Taipei, 6 Mar. (CNA) Seorang pekerja migran Indonesia (PMI) sebut saja Ina (nama samaran) yang bekerja di Taoyuan harus mendapatkan perawatan setelah ia terjatuh saat membantu pasien atau nenek yang dijaganya dengan cara membopong naik ke mobil. Ia mengalami cedera yang parah, tulis rilis pers Serikat Buruh Industri Perawatan Taiwan (SBIPT).
Ina yang telah bekerja selama dua bulan di majikan ini akhirnya dilarikan ke rumah sakit setelah kejadian pada akhir tahun 2025 tersebut membuatnya tak bisa berjalan. Ina tidak mampu bekerja, sehingga melapor pada awal Maret 2026 dan didampingi oleh SBIPT untuk menyelesaikan kasusnya dengan meminta pertanggungjawaban kepada majikan juga. Untungnya majikan berniat baik untuk membayarkan semua biaya pengobatannya, tulis keterangan SBIPT.

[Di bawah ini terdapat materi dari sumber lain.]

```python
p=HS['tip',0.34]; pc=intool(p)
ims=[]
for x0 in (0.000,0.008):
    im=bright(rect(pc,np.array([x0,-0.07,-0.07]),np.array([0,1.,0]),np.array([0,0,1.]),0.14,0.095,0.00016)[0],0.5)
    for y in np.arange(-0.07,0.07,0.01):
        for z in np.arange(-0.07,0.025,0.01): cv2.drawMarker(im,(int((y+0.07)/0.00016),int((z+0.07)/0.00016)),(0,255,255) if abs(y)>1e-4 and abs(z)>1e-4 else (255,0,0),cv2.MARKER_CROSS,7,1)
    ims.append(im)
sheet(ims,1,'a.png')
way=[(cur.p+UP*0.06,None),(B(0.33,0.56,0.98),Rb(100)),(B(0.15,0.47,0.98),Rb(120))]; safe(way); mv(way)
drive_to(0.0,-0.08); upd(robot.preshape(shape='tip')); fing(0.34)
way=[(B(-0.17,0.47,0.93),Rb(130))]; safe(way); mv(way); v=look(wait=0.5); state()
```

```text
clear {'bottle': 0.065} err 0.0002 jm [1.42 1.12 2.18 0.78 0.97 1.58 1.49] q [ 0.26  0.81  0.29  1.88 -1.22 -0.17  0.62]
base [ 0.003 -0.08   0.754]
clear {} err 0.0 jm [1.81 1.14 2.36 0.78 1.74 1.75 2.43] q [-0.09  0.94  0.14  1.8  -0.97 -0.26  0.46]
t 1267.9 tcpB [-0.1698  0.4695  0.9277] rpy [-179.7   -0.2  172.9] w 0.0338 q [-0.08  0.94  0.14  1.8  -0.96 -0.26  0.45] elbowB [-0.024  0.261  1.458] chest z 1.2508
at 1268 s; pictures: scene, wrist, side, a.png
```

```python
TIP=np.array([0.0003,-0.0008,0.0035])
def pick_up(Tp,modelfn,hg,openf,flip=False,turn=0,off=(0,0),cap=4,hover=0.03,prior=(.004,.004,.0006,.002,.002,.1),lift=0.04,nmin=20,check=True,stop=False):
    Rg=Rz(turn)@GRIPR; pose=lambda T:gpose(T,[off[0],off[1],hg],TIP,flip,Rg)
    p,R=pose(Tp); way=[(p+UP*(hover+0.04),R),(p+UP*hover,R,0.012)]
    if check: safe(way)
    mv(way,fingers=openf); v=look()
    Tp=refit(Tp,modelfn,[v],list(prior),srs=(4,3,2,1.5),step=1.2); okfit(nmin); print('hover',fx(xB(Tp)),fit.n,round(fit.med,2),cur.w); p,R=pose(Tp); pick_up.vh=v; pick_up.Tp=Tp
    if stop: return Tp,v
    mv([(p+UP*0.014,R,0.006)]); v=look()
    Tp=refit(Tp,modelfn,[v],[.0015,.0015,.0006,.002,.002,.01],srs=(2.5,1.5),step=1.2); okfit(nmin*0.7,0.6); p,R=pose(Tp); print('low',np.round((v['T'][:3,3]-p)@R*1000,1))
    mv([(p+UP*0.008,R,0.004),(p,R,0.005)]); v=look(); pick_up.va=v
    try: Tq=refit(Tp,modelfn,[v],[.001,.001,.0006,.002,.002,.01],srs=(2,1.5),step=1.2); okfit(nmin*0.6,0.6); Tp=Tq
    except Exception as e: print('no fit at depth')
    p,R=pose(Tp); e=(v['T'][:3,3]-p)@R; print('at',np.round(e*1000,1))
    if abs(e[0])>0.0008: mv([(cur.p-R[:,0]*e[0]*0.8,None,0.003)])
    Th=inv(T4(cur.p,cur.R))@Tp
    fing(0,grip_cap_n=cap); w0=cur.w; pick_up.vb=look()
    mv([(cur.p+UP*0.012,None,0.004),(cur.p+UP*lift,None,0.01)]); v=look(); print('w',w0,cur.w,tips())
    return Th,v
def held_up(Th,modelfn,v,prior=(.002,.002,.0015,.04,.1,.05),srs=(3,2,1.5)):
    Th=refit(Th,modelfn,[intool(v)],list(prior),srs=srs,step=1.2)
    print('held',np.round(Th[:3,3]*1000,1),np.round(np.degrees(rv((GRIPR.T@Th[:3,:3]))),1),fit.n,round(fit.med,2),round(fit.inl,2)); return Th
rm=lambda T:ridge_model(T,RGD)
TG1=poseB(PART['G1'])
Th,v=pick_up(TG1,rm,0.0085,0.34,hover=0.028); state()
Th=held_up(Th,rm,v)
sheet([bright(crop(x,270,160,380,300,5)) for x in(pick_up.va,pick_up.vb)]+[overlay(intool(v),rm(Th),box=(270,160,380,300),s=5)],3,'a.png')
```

Saat dihubungi oleh CNA melalui kontak dengan SBIPT, Ina mengatakan bahwa dirinya sebelumnya ingin pulang saja ke tanah air karena tidak sanggup lagi bekerja. Namun, pihak SBIPT memberikan edukasi kepada Ina jika ia mengalami kecelakaan kerja di Taiwan, harus fokus berobat di sini karena merupakan tanggung jawab majikan. Selain itu, ada asuransi ketenagakerjaan yang akan membantunya.
Fajar, Ketua SBIPT saat diwawancarai CNA mengatakan bahwa tak hanya Ina yang ingin pulang, bahkan keluarganya pun ingin Ina segera pulang ke tanah air. SBIPT memberikan edukasi pada keluarganya juga agar mendukung proses pemulihannya.
“Alhamdulilah, sekarang Ina sudah bisa berjalan tanpa tongkat,” ujar Fajar.
Kini Ina sementara waktu tinggal di shelter di bawah pengawasan Depnaker Hsinchu sampai benar-benar pulih.
Fajar mengatakan, secara hukum yang berlaku di Taiwan, majikan wajib mendaftarkan pekerjanya ke dalam Asuransi Kecelakaan Kerja (Astek). Itu artinya bahwa biaya pengobatan harus ditanggung oleh majikan. Selain itu, hak gaji tetap berjalan selama masa pemulihan sesuai aturan.
Fajar menambahkan bahwa jika ada PMI yang mengalami kecelakaan kerja, ia akan tetap mengawal kasus PMI tersebut untuk tetap berobat di Taiwan hingga sembuh.
“Ingat, pulang ke tanah air saat masih atau sedang sakit bisa merugikan diri sendiri. Maksimalkan hak berobat dan perlindungan yang ada di Taiwan sebagai jaminan,” ungkapnya.